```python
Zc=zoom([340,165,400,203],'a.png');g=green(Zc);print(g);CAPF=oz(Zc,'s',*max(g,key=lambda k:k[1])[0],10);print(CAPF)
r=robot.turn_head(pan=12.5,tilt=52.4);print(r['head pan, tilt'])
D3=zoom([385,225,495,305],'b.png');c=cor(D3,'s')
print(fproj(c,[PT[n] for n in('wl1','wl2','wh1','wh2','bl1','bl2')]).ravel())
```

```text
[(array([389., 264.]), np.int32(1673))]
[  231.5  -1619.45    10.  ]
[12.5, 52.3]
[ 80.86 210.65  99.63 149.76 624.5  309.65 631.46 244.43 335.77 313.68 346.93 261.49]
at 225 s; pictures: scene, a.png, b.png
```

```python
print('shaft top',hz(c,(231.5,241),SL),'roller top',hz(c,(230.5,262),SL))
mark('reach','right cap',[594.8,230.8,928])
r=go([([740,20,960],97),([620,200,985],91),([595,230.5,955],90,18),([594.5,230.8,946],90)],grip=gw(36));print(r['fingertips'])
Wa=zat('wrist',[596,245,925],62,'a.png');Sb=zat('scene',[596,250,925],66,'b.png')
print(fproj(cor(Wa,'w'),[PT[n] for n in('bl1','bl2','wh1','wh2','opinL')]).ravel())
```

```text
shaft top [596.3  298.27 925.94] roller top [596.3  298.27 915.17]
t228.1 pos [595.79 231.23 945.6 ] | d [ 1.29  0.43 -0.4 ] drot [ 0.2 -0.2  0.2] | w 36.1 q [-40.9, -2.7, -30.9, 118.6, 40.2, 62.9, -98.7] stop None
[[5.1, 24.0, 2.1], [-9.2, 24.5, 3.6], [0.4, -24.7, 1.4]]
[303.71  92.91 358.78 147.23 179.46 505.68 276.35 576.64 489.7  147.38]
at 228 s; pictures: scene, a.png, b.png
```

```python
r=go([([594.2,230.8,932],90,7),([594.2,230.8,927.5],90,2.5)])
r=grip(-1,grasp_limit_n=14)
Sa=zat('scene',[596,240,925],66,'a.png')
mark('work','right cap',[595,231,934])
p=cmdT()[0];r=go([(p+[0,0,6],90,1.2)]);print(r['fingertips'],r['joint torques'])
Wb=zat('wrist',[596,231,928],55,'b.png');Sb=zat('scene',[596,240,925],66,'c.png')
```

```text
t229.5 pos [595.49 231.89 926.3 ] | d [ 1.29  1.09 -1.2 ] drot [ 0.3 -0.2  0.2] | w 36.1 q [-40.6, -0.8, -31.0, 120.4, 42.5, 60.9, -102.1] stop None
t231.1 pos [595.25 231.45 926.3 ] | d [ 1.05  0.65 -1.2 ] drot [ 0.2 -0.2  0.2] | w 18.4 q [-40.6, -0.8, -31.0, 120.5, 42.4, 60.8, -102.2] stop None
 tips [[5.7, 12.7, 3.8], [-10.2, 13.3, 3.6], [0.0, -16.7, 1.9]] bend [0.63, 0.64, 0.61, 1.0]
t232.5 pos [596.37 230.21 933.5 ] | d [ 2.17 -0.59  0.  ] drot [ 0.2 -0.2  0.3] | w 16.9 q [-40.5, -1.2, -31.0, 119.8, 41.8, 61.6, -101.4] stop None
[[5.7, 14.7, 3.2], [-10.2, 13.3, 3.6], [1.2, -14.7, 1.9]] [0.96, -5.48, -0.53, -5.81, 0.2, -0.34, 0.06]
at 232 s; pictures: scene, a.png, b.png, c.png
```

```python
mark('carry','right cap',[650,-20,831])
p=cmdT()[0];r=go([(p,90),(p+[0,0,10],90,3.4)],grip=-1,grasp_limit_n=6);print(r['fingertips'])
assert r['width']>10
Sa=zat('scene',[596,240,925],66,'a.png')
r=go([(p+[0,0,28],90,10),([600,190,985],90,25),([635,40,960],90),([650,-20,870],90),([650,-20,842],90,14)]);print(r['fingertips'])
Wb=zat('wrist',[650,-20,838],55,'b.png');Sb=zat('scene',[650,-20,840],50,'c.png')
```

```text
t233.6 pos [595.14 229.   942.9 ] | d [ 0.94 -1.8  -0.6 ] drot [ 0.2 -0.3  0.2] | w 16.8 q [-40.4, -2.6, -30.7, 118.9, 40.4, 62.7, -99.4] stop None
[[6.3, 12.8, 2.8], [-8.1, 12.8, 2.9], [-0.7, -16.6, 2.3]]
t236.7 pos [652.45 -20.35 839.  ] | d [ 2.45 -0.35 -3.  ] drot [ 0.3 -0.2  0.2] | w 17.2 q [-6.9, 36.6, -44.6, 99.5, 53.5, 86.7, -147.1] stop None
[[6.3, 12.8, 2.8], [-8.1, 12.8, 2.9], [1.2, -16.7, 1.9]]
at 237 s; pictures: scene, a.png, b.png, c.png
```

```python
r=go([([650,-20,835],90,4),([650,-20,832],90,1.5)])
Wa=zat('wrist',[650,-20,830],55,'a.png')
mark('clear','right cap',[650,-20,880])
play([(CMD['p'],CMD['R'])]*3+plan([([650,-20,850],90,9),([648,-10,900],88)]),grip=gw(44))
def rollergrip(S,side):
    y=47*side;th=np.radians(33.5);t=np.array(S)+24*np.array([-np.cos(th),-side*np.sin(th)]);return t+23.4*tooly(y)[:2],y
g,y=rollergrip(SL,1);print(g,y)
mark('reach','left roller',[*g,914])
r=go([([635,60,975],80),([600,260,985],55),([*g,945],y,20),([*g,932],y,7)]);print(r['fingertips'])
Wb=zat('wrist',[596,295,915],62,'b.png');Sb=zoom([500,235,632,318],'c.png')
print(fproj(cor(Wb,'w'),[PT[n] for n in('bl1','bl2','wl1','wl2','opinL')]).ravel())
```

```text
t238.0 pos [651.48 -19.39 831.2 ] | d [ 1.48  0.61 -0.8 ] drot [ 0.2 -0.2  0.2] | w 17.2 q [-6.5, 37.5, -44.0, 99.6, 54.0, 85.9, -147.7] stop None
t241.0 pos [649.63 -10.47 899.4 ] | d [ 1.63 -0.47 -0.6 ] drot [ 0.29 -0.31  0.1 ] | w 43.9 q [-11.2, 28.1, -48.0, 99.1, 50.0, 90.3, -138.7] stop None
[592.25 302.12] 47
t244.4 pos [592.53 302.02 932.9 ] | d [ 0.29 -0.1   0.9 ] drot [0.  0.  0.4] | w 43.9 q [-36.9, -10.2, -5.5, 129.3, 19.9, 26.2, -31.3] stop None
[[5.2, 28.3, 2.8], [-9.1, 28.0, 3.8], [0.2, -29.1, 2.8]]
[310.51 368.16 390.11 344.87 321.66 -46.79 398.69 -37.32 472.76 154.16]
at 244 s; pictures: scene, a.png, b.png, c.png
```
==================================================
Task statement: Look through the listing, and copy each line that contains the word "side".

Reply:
def rollergrip(S,side):
    y=47*side;th=np.radians(33.5);t=np.array(S)+24*np.array([-np.cos(th),-side*np.sin(th)]);return t+23.4*tooly(y)[:2],y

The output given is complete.